If I wanted laughter along for the ride, I had to let people know it was welcome. I had to let people know they had permission to laugh and be light, and to continue being themselves around me. Before visitors came to our house, I would text them the same sentence: “Our home is still light. We laugh, we have music on, we’re living!” I distinctly remember telling a friend who wasn’t sure what to expect when she came by, “My kids are still asking me for 100 snacks, and yell at me for how I cut their apple wrong — life doesn’t stop!”
If I wanted laughter along for the ride, I had to let people know it was welcome. I had to let people know they had permission to laugh and be light, and to continue being themselves around me.
This approach unlocked so many unexpected moments of joy, which helped make the journey feel a little lighter. For example, we gave my cancer a silly name: Barb. My brother even made a logo for her, and a theme song. Before my double mastectomy, my friends threw a going-away party for my breasts, which we called my “Boob Voyage.”
While these moments may seem silly, they were vital in giving permission to everyone in my life for the light and laughter I needed. And they continued, even when things got hard.
Three days after my double mastectomy and lymphadenectomy, my eyelashes and eyebrows, which I’d fought to keep throughout chemo, fell out. The text conversation among my closest friends went as follows:
“Listen. Your eyelashes grow back. Your nipples won’t — so you got that going for you!”
“I mean, unless there’s a serum for that too we don’t know about …”
I fell on the floor laughing. Crying-laughing. Belly-hurt laughing, wheezing, screaming, tears-rolling-down-your-face laughing.
In that moment, wow, did I need a laugh like that.
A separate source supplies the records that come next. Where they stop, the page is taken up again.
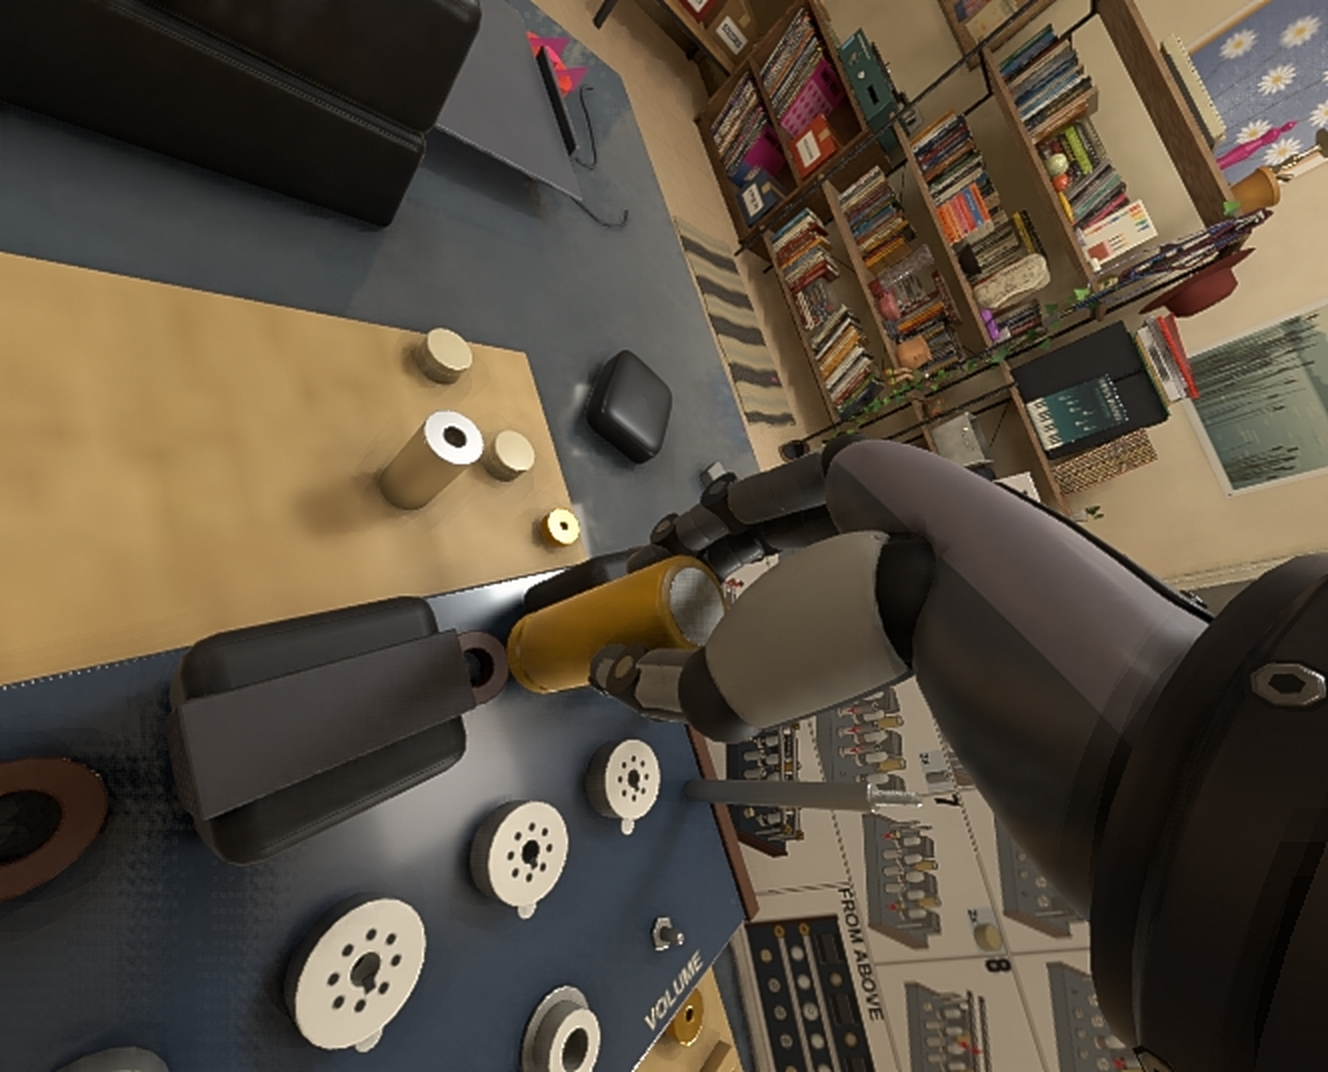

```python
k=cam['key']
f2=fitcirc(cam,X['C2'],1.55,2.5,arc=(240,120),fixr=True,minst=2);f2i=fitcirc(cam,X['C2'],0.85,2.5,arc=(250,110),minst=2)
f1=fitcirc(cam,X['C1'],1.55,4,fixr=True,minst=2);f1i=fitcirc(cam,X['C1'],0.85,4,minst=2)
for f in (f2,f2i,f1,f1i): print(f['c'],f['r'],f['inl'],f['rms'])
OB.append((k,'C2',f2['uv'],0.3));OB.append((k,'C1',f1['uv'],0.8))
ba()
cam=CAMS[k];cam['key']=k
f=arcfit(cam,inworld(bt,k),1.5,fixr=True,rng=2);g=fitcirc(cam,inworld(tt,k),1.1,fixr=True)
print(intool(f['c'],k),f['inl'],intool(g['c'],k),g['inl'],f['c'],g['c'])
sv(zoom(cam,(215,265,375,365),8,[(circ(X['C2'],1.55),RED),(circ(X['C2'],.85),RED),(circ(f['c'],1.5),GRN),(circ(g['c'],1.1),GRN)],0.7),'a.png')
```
When my husband and I got home from the surgeon the night of my initial diagnosis, the blood-boiling terror was now pumping full throttle through both of us. I had HER2+ invasive breast cancer, which was eventually diagnosed as stage 3, as it had spread to my lymph nodes. I’d need chemo, a double mastectomy, lymph node removal, radiation, reconstruction — a brutal year or more of treatment ahead of us. Yet, we still had to come home and be parents to our kids.
And my parents still had to be parents to me when I got home.
My mom and dad greeted us not with the millions of serious questions they undoubtedly had, but with the hilarious story about my dad completely missing the memo on how to do school pickup. Instead of pulling into the pickup line, he parked the car and held up a handmade sign with my kids’ names (only one knows how to read, by the way) like a cab driver at Logan Airport.
We all fell on the floor, laughing — crying-laughing — for many reasons.
At that moment, on that day, wow, did we all need a laugh like that.